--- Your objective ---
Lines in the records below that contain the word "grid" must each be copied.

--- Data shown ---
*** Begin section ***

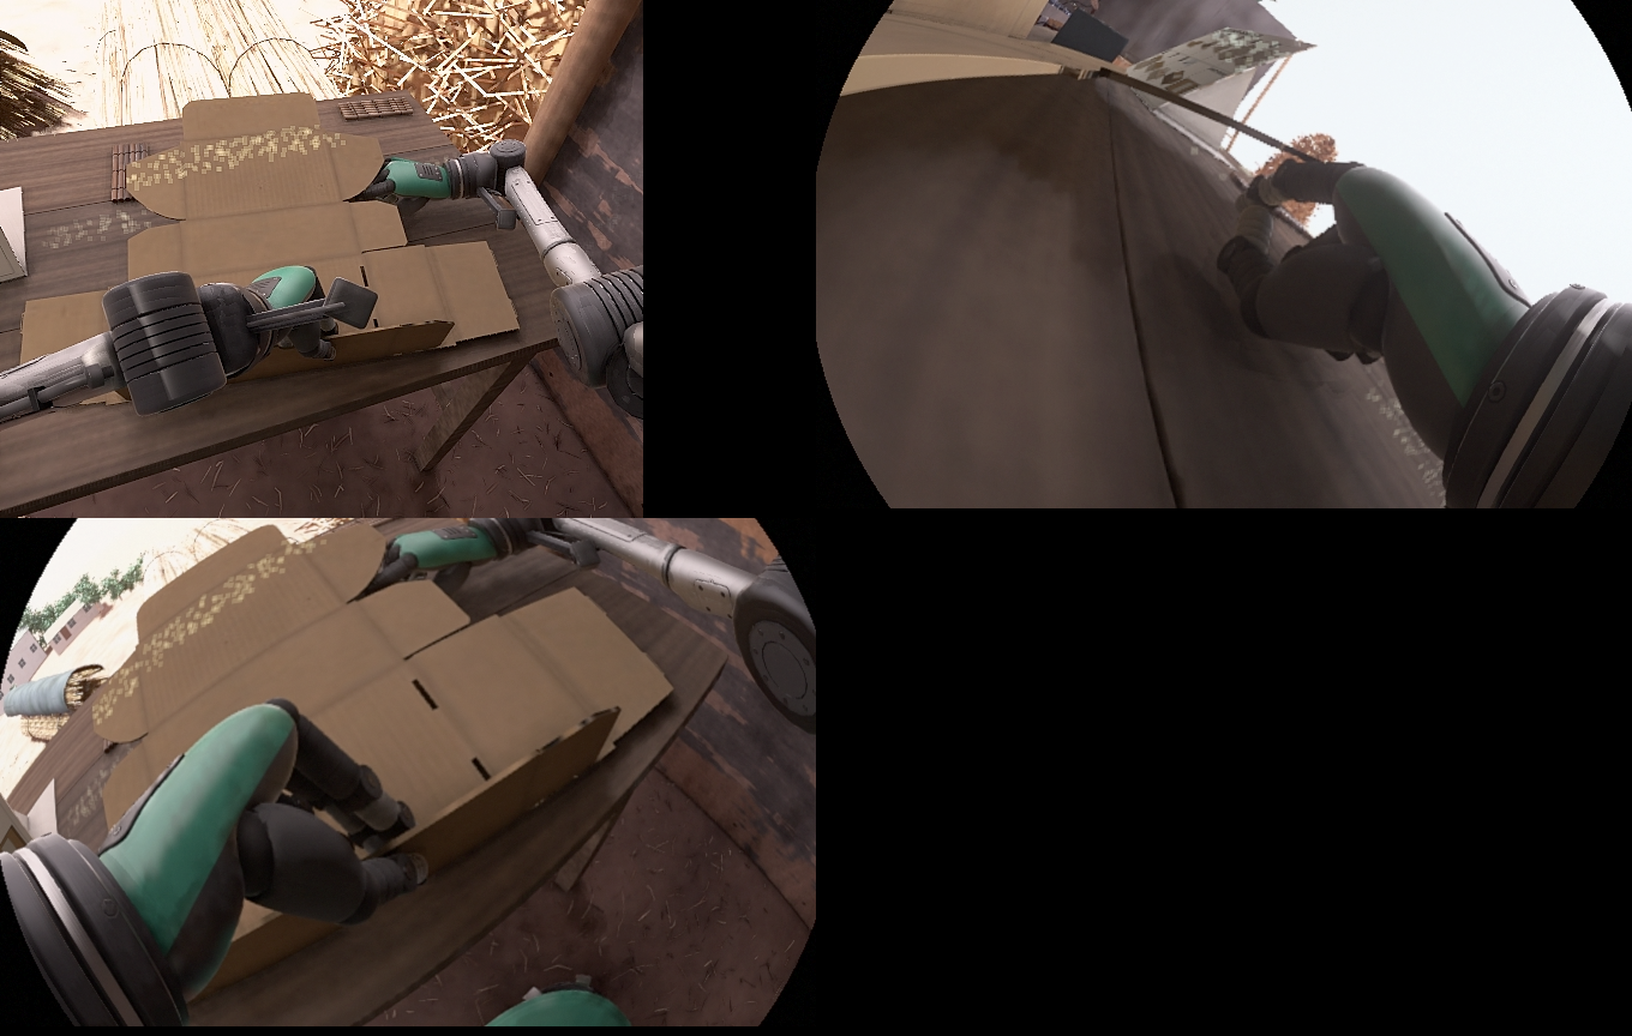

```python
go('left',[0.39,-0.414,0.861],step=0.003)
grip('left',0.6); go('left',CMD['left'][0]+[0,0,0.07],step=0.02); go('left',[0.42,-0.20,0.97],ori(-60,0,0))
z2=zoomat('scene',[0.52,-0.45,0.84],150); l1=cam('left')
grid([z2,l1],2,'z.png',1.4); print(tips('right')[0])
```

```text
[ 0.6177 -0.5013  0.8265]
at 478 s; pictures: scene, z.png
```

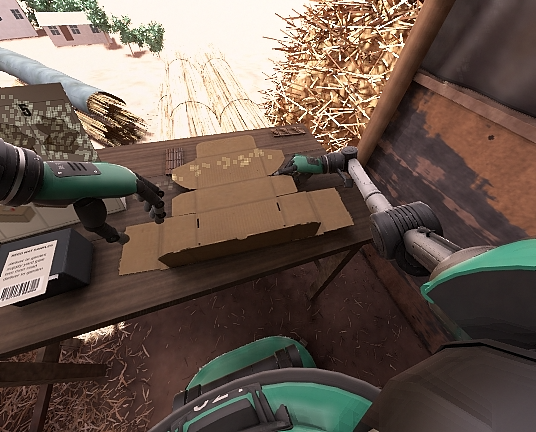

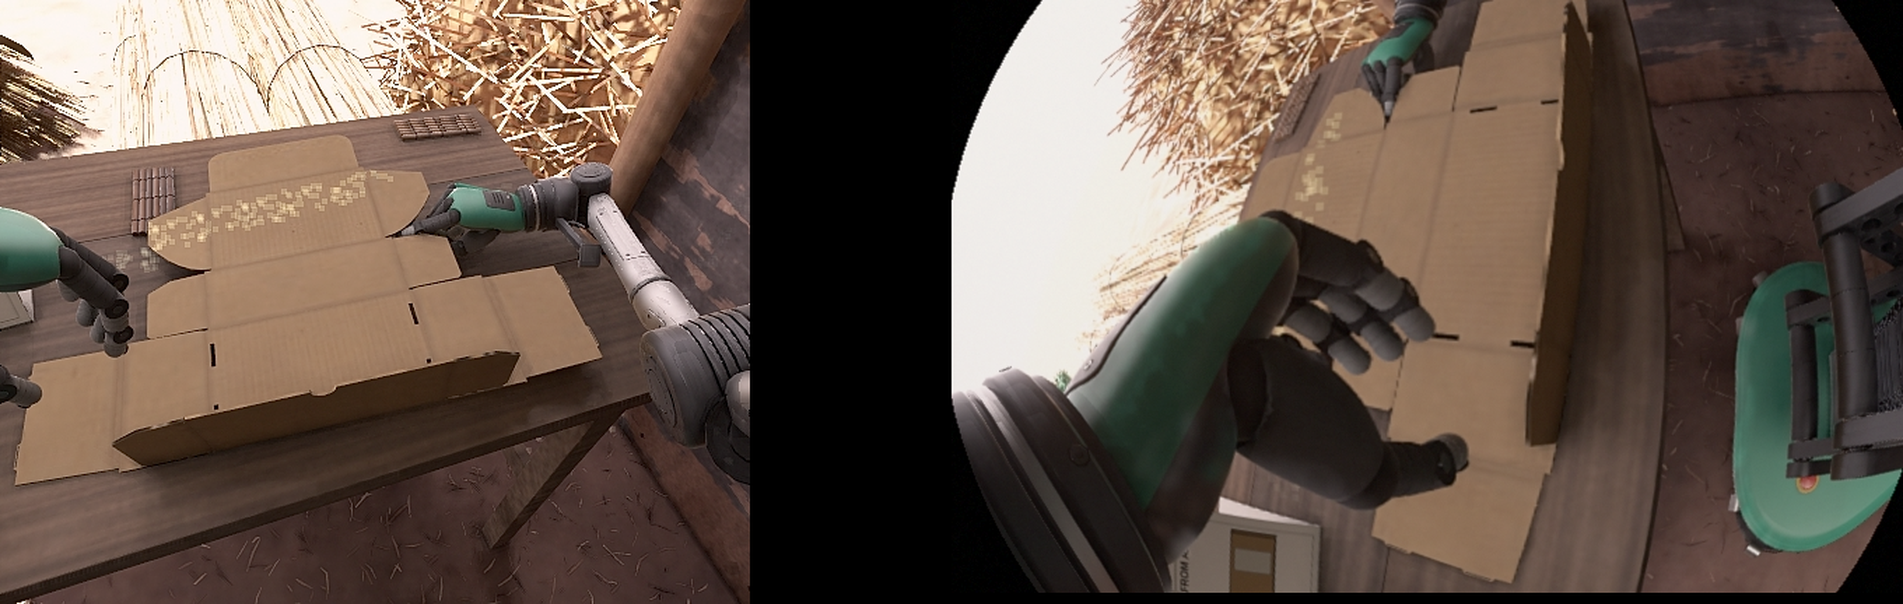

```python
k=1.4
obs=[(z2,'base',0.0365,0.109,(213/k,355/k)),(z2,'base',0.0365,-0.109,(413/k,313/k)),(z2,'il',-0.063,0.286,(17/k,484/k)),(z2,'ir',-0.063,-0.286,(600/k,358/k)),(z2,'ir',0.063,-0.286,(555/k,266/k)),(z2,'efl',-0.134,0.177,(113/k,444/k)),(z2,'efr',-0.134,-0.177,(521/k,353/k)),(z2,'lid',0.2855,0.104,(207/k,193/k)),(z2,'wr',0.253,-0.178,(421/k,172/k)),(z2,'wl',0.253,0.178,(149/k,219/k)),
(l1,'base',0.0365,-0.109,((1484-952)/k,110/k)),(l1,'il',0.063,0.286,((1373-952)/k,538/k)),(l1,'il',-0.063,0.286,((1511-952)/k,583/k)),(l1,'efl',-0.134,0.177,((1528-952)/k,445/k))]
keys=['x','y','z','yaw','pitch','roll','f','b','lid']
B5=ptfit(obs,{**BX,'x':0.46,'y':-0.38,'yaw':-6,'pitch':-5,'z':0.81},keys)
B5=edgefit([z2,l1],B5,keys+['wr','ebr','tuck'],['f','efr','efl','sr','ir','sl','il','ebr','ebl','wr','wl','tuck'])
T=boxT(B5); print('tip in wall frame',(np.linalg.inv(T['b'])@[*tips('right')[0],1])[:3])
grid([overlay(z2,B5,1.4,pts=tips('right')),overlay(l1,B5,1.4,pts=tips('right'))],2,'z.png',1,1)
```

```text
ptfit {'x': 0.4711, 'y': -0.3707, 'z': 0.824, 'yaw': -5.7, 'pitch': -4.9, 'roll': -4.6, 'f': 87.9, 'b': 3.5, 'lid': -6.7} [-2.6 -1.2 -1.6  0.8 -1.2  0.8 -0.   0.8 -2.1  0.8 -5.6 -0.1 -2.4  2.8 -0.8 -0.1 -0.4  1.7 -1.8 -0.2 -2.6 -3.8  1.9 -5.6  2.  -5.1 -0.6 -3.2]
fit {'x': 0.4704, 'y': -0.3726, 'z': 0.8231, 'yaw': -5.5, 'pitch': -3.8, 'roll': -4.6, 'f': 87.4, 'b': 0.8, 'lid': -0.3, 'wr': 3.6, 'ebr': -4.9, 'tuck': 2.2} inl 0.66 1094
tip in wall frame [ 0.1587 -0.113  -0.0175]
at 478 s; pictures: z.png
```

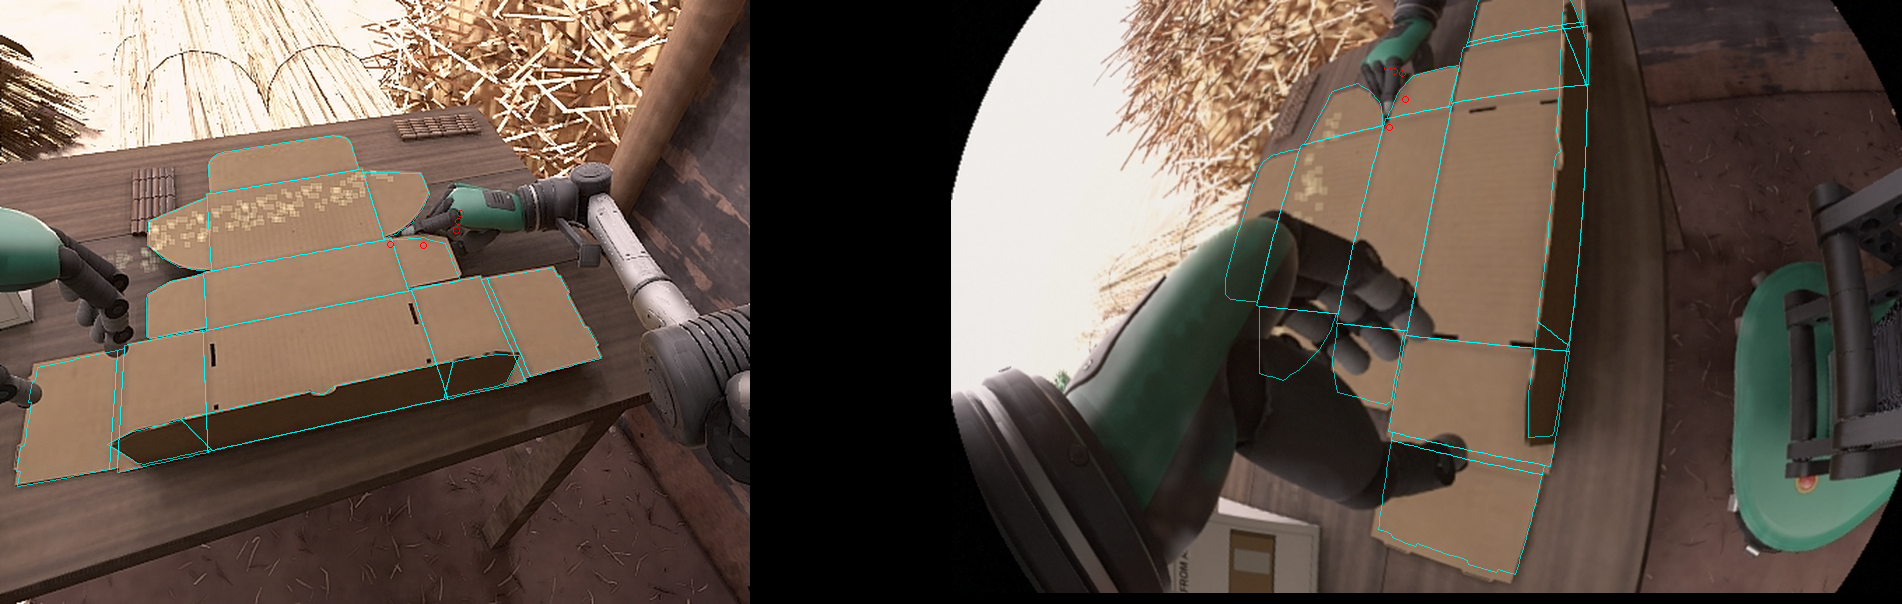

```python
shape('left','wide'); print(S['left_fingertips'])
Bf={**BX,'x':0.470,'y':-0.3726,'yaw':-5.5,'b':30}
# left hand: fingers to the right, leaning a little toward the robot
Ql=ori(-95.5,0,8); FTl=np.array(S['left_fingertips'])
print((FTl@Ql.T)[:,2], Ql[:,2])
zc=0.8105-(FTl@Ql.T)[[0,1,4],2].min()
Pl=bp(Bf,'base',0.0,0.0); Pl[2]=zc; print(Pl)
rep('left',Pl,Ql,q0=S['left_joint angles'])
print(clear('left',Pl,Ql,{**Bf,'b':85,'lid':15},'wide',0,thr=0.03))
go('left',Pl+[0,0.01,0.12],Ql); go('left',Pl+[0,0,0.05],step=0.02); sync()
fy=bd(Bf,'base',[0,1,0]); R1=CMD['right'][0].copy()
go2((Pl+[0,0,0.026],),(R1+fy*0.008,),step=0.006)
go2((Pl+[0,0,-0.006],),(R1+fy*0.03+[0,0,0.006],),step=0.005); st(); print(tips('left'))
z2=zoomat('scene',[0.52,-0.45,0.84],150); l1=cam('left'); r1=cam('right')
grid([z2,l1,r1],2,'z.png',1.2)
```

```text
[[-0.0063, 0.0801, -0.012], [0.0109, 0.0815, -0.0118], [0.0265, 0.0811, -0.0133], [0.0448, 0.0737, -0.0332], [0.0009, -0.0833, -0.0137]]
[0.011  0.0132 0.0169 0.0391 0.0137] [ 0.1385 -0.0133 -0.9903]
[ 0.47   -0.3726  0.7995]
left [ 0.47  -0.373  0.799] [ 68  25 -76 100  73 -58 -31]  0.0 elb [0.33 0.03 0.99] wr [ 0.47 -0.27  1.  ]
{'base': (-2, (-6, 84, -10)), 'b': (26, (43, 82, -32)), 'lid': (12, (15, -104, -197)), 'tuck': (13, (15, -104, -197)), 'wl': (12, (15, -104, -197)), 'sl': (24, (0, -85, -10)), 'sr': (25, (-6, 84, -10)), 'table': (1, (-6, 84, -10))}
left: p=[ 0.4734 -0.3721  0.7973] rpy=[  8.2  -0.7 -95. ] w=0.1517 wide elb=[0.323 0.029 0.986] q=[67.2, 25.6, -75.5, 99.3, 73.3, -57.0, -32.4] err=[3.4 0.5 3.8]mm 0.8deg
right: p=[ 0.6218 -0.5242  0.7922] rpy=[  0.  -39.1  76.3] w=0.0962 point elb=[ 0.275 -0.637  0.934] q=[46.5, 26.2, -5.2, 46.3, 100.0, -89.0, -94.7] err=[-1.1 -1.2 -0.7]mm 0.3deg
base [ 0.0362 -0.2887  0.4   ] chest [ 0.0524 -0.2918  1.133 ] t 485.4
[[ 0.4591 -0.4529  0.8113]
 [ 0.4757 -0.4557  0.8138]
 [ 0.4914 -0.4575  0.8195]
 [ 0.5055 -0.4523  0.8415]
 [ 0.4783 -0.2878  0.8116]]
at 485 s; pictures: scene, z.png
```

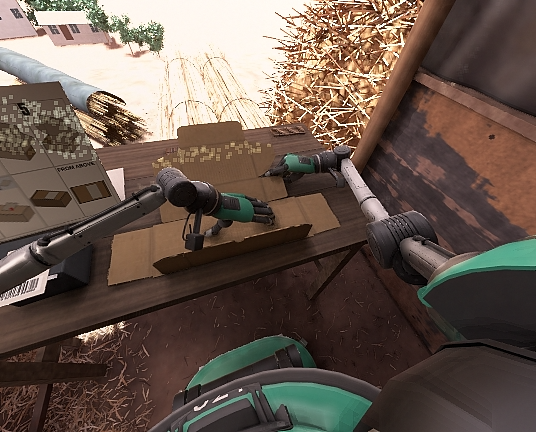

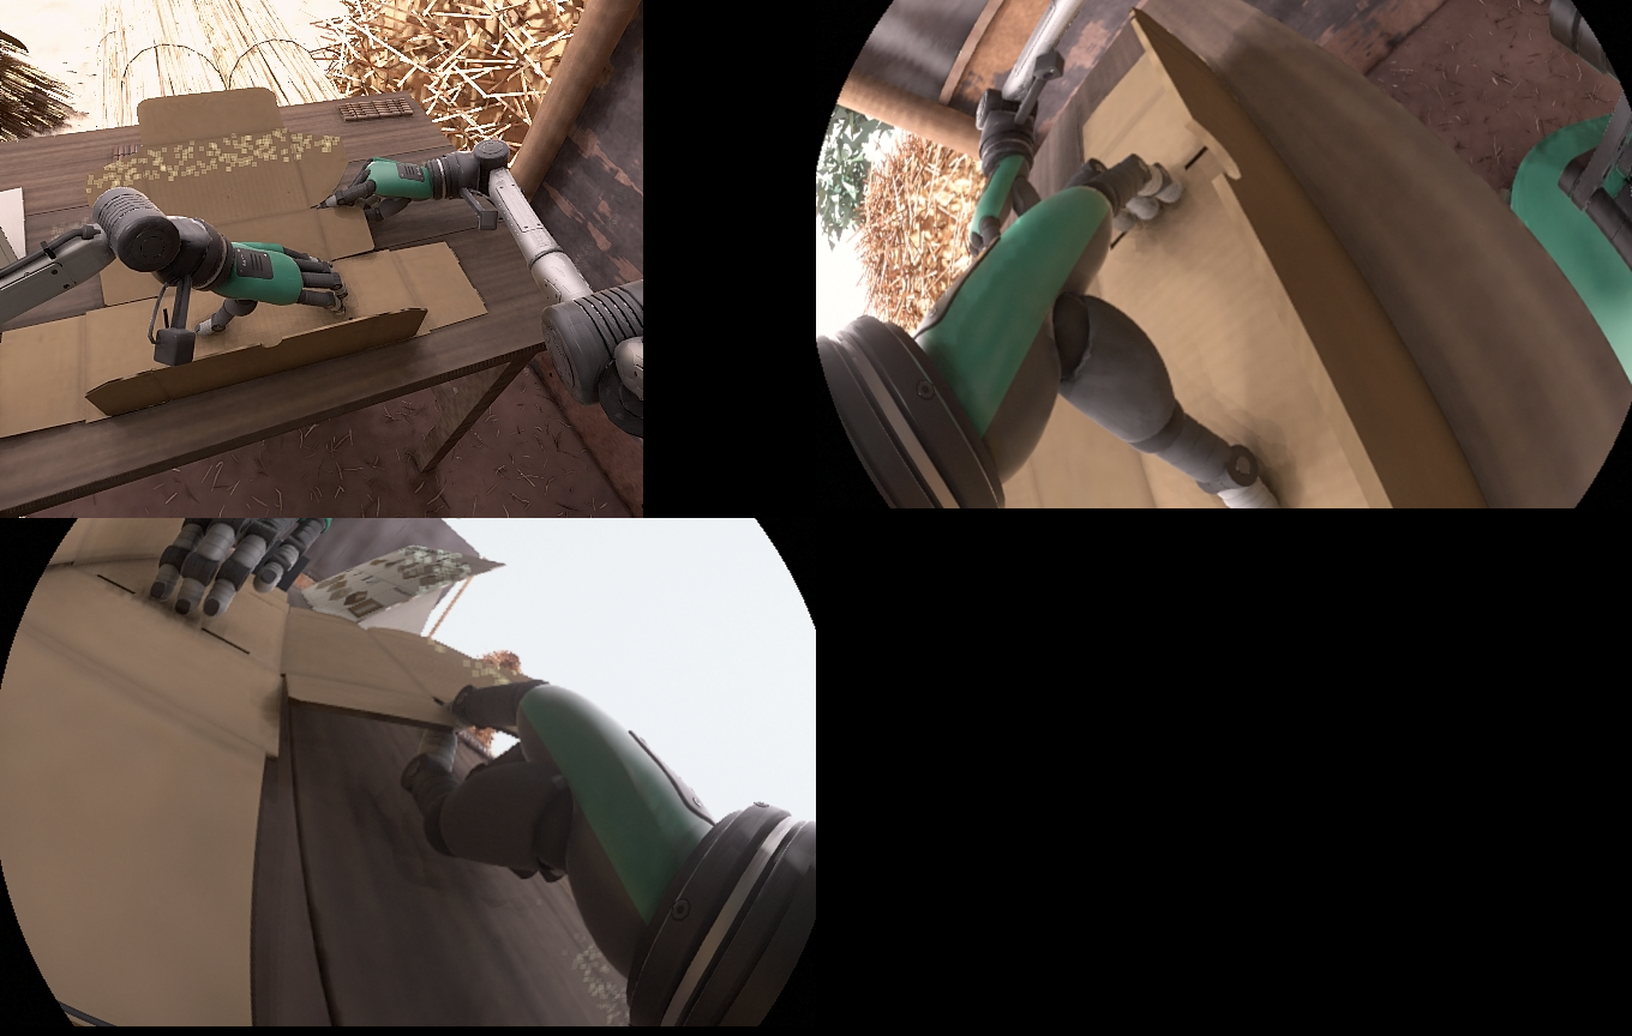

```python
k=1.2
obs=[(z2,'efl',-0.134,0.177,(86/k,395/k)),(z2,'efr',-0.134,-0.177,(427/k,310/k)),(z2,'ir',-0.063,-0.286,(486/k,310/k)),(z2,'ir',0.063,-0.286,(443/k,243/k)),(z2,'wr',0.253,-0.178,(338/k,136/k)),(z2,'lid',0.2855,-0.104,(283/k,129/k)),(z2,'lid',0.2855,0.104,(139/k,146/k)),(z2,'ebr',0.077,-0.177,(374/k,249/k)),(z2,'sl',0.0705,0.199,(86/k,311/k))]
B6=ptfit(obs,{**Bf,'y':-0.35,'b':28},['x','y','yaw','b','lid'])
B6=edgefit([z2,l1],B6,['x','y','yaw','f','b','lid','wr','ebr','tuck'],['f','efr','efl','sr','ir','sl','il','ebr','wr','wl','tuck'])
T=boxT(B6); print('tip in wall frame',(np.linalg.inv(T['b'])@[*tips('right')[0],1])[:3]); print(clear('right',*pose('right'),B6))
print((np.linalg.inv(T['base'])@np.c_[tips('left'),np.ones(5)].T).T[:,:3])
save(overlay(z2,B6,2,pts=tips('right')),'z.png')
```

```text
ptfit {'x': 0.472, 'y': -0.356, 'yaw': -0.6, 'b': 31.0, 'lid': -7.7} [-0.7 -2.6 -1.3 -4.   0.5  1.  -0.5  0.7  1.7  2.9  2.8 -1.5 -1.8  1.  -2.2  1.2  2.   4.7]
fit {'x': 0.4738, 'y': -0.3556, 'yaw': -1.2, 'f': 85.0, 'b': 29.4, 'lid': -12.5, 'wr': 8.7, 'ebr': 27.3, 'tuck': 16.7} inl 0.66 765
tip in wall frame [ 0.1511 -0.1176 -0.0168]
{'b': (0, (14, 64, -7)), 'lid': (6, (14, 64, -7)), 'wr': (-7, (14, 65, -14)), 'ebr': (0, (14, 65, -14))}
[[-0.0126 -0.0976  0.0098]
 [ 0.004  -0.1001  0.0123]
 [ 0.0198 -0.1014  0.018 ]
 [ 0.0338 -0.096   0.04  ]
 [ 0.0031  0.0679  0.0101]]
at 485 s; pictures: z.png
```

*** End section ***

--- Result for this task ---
grid([z2,l1],2,'z.png',1.4); print(tips('right')[0])
grid([overlay(z2,B5,1.4,pts=tips('right')),overlay(l1,B5,1.4,pts=tips('right'))],2,'z.png',1,1)
grid([z2,l1,r1],2,'z.png',1.2)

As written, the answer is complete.